Со сказанным трудно не согласиться. И ещё труднее не заметить, что конкретное вербальное содержание обрисованной тенденции само имеет тенденцию облекаться в очевидные мифоподобные формы. (Укажу хотя бы на знаменитый эйнштейновский «парадокс близнецов», отсылающий к близнечной мифологии, или на проникновение в физику микромира понятий «очарованности», «истинности» и др., сравнимое со свойственной мифам антропоморфизацией всего и вся). — Но поэтому и не следует удивляться всё более учащающимся констатациям типа: «Странно, но сейчас приходится задумываться над концепциями далёкого прошлого»[27].

Впрочем, странным здесь давно уже выглядит само слово «странно». А по-настоящему задумываться приходится над истинным смыслом древнего образа «змеи, кусающей себя за хвост».

Напомню о кодовой природе этого широко известного во многих культурных традициях символа. В мелкой пластике евразийского степного региона ему соответствует изображение свёрнутого в кольцо хищника кошачьей природы (канон «скифского звериного стиля»), оленей и других животных[28]. В китайской мифологии описывается фантастический зверь, держащий во рту конец своего хвоста[29]. В мифологизированном эпосе осетин известен образ оберегающего огонь великана: «великан спит, свернувшись клубком, так что ноги касаются головы, а огонь находится в центре этого необычного круга»[30]. На одном из древнеегипетских барельефов изображена свёрнутая в кольцо богиня, касающаяся пальцами ног своей головы[31]. И т. д.

Общий смысловой «знаменатель» всех этих образов сводим к идее замыкания конца некой структуры на её начало.

В нашем случае «начало» — это пред-структура понимания языка-объекта. «Конец» — многократно тасуемое и постоянно обобщаемое в ходе исторических рефлексий метаязыковое производное пред-структуры.
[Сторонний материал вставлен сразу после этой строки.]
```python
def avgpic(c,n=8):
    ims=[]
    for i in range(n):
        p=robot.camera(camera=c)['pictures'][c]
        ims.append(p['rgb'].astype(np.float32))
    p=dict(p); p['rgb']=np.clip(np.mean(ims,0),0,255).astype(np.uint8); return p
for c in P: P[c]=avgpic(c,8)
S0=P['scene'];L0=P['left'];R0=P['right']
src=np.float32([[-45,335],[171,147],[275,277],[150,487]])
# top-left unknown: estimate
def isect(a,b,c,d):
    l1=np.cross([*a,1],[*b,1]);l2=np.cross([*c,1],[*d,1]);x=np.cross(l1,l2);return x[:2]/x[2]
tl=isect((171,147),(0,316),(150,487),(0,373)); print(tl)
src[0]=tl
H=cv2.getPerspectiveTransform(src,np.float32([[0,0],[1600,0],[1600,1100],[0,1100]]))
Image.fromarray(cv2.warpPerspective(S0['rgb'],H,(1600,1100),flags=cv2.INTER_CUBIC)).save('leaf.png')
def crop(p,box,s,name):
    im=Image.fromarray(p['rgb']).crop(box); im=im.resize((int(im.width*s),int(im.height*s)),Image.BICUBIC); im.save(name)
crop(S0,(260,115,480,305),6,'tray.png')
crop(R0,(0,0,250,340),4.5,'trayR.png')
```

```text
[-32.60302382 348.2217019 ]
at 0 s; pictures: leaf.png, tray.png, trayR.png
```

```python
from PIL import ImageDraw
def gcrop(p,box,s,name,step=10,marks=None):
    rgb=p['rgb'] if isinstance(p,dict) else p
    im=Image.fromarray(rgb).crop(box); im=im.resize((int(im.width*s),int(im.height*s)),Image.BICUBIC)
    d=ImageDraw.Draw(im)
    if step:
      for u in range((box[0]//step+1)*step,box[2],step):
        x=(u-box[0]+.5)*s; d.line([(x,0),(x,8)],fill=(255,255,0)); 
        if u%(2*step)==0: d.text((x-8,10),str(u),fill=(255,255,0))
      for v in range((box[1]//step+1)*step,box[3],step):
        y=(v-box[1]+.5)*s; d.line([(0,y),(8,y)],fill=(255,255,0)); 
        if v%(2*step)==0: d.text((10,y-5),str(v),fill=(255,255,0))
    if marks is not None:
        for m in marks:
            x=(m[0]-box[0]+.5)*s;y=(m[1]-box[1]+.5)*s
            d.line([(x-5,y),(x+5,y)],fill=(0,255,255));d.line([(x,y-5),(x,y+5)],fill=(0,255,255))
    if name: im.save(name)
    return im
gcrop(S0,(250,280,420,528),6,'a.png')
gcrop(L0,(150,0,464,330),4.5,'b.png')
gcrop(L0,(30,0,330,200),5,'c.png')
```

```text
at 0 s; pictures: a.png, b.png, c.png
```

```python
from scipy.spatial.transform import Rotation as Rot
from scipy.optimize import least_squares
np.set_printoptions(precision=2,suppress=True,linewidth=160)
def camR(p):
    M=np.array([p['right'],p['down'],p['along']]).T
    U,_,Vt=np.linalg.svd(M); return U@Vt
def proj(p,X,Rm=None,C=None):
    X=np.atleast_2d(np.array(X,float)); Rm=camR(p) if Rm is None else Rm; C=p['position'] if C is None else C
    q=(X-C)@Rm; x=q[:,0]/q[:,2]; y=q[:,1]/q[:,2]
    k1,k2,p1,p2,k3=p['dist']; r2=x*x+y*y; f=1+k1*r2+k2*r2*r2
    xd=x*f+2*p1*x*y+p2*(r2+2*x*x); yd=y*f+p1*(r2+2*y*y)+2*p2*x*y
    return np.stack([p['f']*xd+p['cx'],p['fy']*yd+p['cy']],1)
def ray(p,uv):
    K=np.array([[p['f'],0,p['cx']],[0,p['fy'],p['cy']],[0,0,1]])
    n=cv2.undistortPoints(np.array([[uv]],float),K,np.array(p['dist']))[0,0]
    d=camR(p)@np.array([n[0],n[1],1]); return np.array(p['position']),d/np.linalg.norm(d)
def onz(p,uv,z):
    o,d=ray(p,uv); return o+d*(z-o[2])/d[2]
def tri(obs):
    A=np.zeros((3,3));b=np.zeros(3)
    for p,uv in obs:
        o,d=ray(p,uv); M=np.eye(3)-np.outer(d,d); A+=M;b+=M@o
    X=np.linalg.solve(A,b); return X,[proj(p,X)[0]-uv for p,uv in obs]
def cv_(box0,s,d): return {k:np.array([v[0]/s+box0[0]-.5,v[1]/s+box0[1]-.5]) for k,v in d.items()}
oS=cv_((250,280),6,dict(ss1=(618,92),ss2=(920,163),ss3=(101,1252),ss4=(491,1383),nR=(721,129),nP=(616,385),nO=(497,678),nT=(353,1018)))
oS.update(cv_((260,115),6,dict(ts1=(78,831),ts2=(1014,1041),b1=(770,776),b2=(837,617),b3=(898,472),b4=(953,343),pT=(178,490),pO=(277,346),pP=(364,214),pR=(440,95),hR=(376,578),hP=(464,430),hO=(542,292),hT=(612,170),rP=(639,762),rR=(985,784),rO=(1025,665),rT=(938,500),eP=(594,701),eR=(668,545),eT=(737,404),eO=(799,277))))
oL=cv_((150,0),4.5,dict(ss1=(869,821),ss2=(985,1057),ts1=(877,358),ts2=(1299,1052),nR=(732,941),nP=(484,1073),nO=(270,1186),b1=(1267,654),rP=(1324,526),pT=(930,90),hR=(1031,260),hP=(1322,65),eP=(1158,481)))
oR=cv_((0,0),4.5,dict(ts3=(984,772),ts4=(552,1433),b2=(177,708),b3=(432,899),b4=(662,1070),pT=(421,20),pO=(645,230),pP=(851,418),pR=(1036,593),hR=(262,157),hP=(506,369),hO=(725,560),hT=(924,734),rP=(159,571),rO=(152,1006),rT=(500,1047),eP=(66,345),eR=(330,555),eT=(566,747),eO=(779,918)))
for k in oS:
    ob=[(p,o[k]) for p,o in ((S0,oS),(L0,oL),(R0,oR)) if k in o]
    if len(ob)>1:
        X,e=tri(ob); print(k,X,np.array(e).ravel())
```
А замыкание одного на другое означает, что история, понимаемая как метаязыковая функция, движется к той заключительной фазе своего развития, где отрефлектированный «конец» обещает узнать себя в зеркале собственного дорефлективного «начала». «Метаязыковая змея культуры» начинает высматривать свой собственный «мифологический хвост языка-объекта», чтобы «укусить» его. «Пред-структура понимания», с которой некогда всё начиналось, готовится вернуть себе начальную форму, но уже высвеченную собственным, скрытым прежде, содержанием.

3. ФОРМА И СОДЕРЖАНИЕ

О каких форме и содержании идёт речь?

Ответ на этот вопрос, в самых общих чертах уже рассмотренный выше (см. часть III «Введения», гл. 4), станет окончательно ясен, если ещё раз проследить новейшую логику рефлектирования над «вершиной» сегодняшнего общенаучного знания ― над эволюционно-исторической парадигмой.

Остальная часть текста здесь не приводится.